Classic Main Street Department Store Closes, Leaving Nostalgia Behind

SOUTH KINGSTOWN, R.I. - As Bobby Vinton tunes played, Kenyon's sales clerks hand-cranked oversized cash registers, ringing up sales with a cha-ching that could be heard back in the curtained dressing cubicles.

"That's music to my ears," one man told sales clerk Pat Lund.

A few days later, after 140 years, the music came to an end. At the end of October, Kenyon's, one of the last of the old-fashioned Main Street department stores, closed for good.

No longer will customers walk up two wooden steps onto hardwood floors and be greeted by merchandise displayed on tables and by sales clerks who figure tax in their heads and write out receipts in longhand.

Owner Carol Kenyon Hazlehurst, whose great-great-grandfather William Kenyon opened the store, says her two sons have their own careers and don't want to take on what she calls the store's "terrible burden." And, at 55, she wants to enjoy an active retirement with her husband.

A Wal-Mart that opened 20 minutes away didn't help. Clerk Tina Taylor, 79, is convinced that was the store's undoing.

"Too much competition," says Taylor, all business in a navy suit.

The original Kenyon's opened in a building a few doors down from the current store, which since 1891 had been housed in a wooden, Queen Anne-style building with a brick foundation and glass display windows.

On the main floor, stacked on tables and shelves, were men's shirts, women's sweaters and socks. Customers could rent a tuxedo - or just daydream about the past.

"They sat and they roamed and they whistled and they sang to the songs. It was kind of folksy," Lund recalls.

The bargain basement was reached by a wide wooden stairwell just inside the front door. Flour sifters, bottled rust remover and lamp shades were among the household goods that shared the sales floor with clothing and underwear - the plain kind.

While the merchandise stayed much the same for more than 100 years, Lund says she noticed fewer customers over the years.

Kenyon's stayed proudly the same, though. On the wall of the men's department were framed yellowed newspapers with headlines, "Hurricane Kills At Least 125" and "Briton, Hitler Confer; Czech Cabinet Falls" on Sept. 22, 1938, from the former Evening Bulletin of Providence.

The silver dome of a hat-stretcher sat on the high, oak clerk's counter, waiting to expand shrunken wool into shape after rain. Such hats have gone the way of the blue book, a ledger in which longtime customers could charge goods and pay later.

A steady stream of customers on a recent day perused clothing, 10 percent off before the closing.

"In a little town like this, you depend on a store like this," said Isabelle Langdon, 80. "I'm going to miss it."

Another shopper said she made an annual pilgrimage to Kenyon's, even though she found few clothes in her petite size.

"I loved the quaintness of it," said Lisa Deignan, 32.
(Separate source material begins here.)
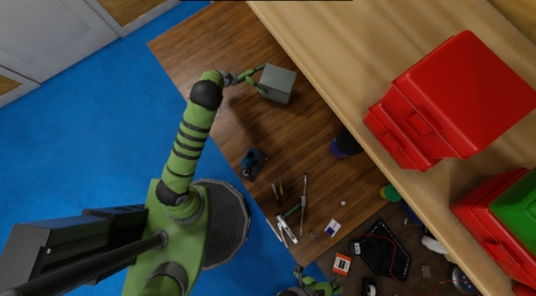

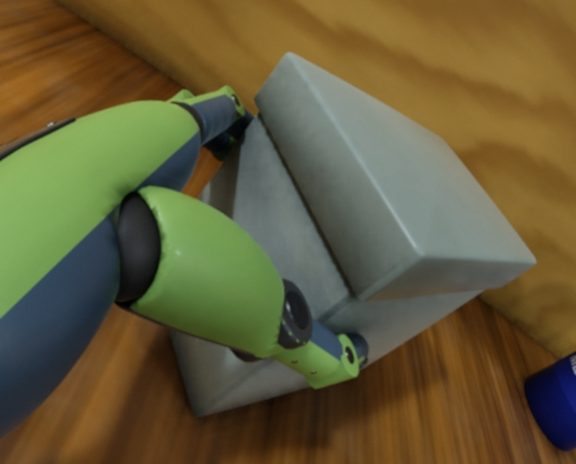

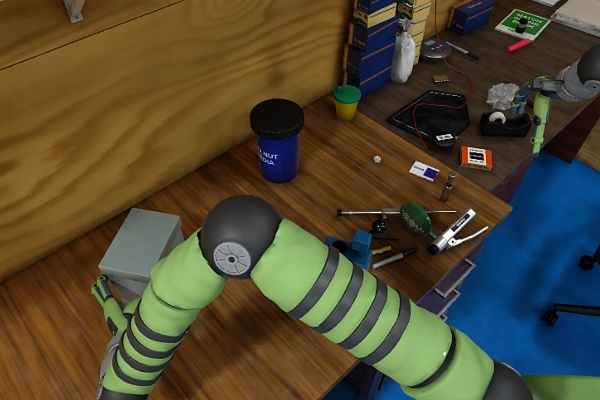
The nostalgic browsers' loss is the local hospital's gain. Hazlehurst is giving the three-story building to South County Hospital, which her grandfather co-founded and where she is on the foundation board.

The hospital plans to open a medical supply store, keeping the ambience of Kenyon's by including the chest-high oak desks, cash registers and the sign outside.

That leaves Hazlehurst satisfied that the store's presence will remain for the business district of Wakefield, a village that began when William Kenyon bought 100 acres and donated the dirt streets.

"Time goes on," Hazlehurst says. "I don't really know if it's progress.